Hal tersebut dibahas Presiden Prabowo saat menerima Menteri Investasi dan Hilirisasi sekaligus CEO Danantara Rosan Roeslani, Menteri Energi dan Sumber Daya Mineral (ESDM) Bahlil Lahadalia, serta jajaran Danantara di kediamannya di Hambalang, Kabupaten Bogor, Jawa Barat, Jumat (4/9/2026).
Sekretaris Kabinet Teddy Indra Wijaya menyampaikan bahwa percepatan hilirisasi menjadi salah satu agenda utama dalam pertemuan tersebut. Hilirisasi dinilai strategis untuk meningkatkan nilai tambah sumber daya alam di dalam negeri, memperkuat investasi, sekaligus menciptakan manfaat ekonomi yang lebih besar bagi masyarakat.
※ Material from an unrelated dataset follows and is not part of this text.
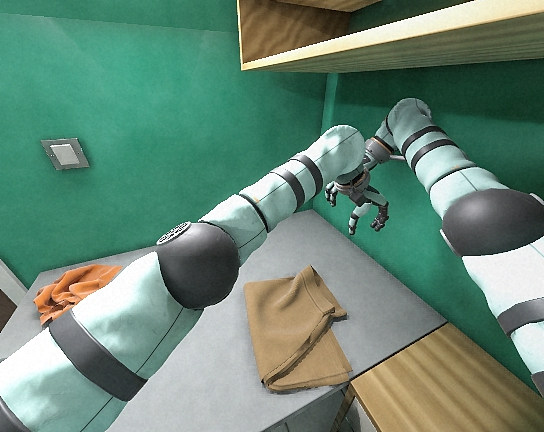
Selain membahas hilirisasi, Presiden juga menerima laporan perkembangan pelaksanaan instruksi terkait penataan dan perampingan BUMN.
Hingga saat ini, sebanyak 290 BUMN disebut telah ditutup, dengan langkah tersebut menghasilkan penghematan anggaran negara hingga sekitar Rp50 triliun.
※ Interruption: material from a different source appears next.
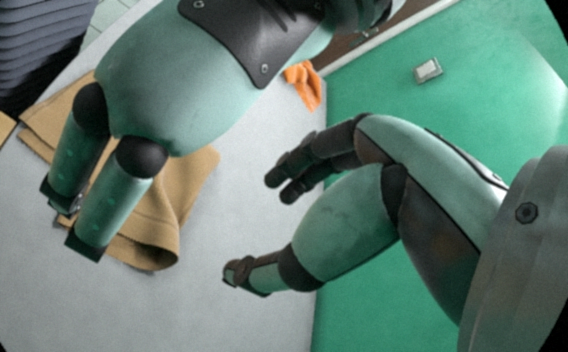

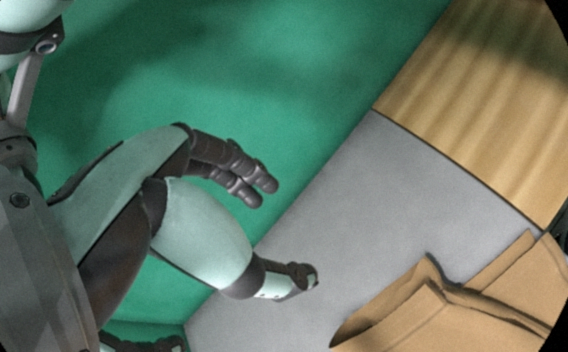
Konsolidasi BUMN akan terus dilanjutkan. Pemerintah menargetkan penutupan sedikitnya 700 BUMN lainnya hingga akhir Desember 2026 sebagai bagian dari upaya menyederhanakan struktur perusahaan negara. Restrukturisasi tersebut diproyeksikan dapat menghasilkan efisiensi anggaran hingga Rp100 triliun.
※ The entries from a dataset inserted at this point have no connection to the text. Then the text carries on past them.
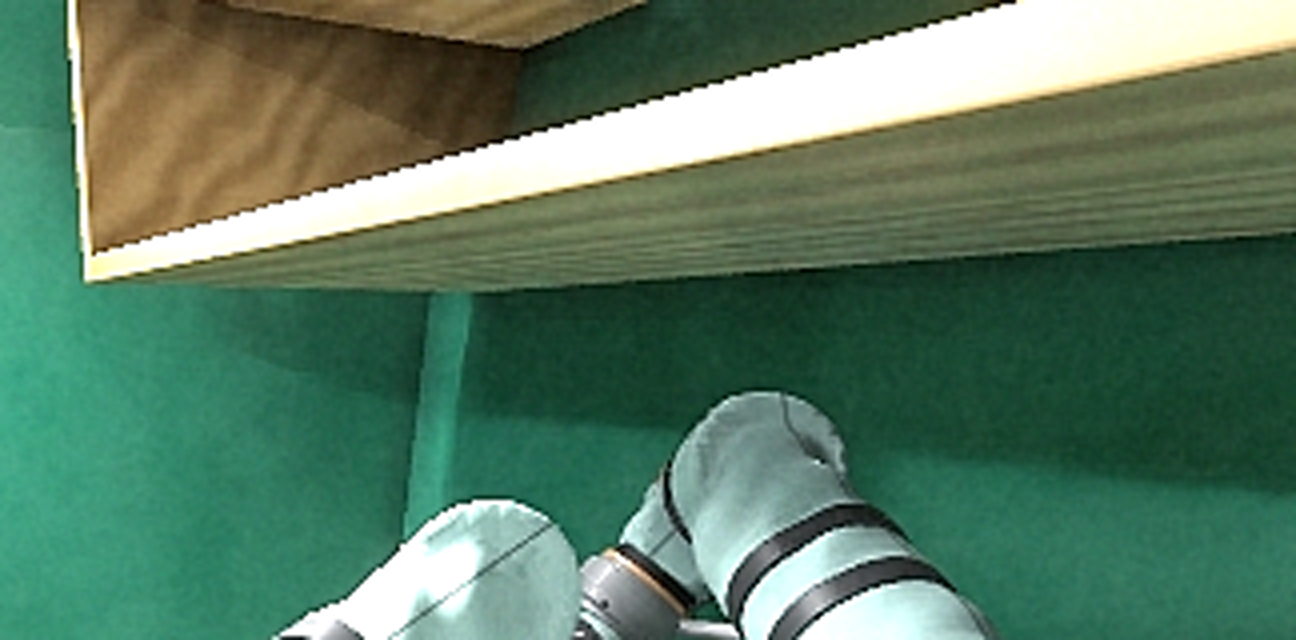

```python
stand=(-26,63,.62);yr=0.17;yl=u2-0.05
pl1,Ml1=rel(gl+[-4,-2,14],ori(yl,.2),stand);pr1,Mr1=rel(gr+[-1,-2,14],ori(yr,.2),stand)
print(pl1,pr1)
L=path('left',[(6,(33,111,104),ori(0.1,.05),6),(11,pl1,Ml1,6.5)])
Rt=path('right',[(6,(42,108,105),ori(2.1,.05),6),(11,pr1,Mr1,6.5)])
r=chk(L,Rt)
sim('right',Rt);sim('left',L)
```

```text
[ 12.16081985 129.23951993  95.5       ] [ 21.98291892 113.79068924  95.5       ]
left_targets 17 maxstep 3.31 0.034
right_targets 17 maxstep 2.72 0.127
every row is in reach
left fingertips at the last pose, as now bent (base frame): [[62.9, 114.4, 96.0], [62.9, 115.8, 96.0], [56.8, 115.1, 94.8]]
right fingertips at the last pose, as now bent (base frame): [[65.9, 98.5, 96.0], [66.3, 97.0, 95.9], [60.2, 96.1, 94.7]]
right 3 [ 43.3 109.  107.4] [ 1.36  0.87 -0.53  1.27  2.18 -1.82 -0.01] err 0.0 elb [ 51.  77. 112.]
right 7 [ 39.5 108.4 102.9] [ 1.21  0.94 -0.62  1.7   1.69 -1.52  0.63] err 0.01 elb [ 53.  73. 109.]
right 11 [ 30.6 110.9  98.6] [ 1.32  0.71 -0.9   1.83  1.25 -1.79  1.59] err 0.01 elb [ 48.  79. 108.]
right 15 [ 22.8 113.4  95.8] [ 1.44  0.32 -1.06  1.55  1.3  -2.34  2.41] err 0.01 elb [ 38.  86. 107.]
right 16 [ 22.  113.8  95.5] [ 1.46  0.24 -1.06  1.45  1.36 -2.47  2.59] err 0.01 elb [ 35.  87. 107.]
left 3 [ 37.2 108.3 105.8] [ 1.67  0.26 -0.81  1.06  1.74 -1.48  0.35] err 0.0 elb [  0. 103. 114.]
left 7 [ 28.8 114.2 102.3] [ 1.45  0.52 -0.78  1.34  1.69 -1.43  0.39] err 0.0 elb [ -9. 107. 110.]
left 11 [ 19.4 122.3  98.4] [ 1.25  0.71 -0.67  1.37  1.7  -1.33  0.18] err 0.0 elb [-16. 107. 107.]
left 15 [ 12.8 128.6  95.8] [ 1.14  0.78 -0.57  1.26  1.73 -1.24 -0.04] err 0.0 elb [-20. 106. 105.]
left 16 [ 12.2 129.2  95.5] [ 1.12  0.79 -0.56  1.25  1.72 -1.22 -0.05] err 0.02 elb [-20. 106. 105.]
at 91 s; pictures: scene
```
Presiden Prabowo menekankan agar proses penataan BUMN dilakukan secara terukur dan menyeluruh. Restrukturisasi diarahkan untuk membangun perusahaan negara yang lebih efisien, sehat, profesional, dan mampu memberikan kontribusi optimal terhadap perekonomian nasional.
Penataan tersebut sekaligus menjadi bagian dari upaya pemerintah memperkuat tata kelola dan memastikan keberadaan BUMN memberikan manfaat yang lebih besar bagi negara.
“Bapak Presiden menegaskan pentingnya penataan BUMN dilakukan secara terukur dan menyeluruh untuk menciptakan struktur perusahaan negara yang lebih efisien, sehat, profesional, dan mampu memberikan kontribusi optimal bagi perekonomian nasional,” kata Teddy.
Pertemuan tersebut turut dihadiri Chief Operating Officer (COO) Danantara Dony Oskaria, Menteri Sekretaris Negara Prasetyo Hadi, serta Sekretaris Kabinet Teddy Indra Wijaya.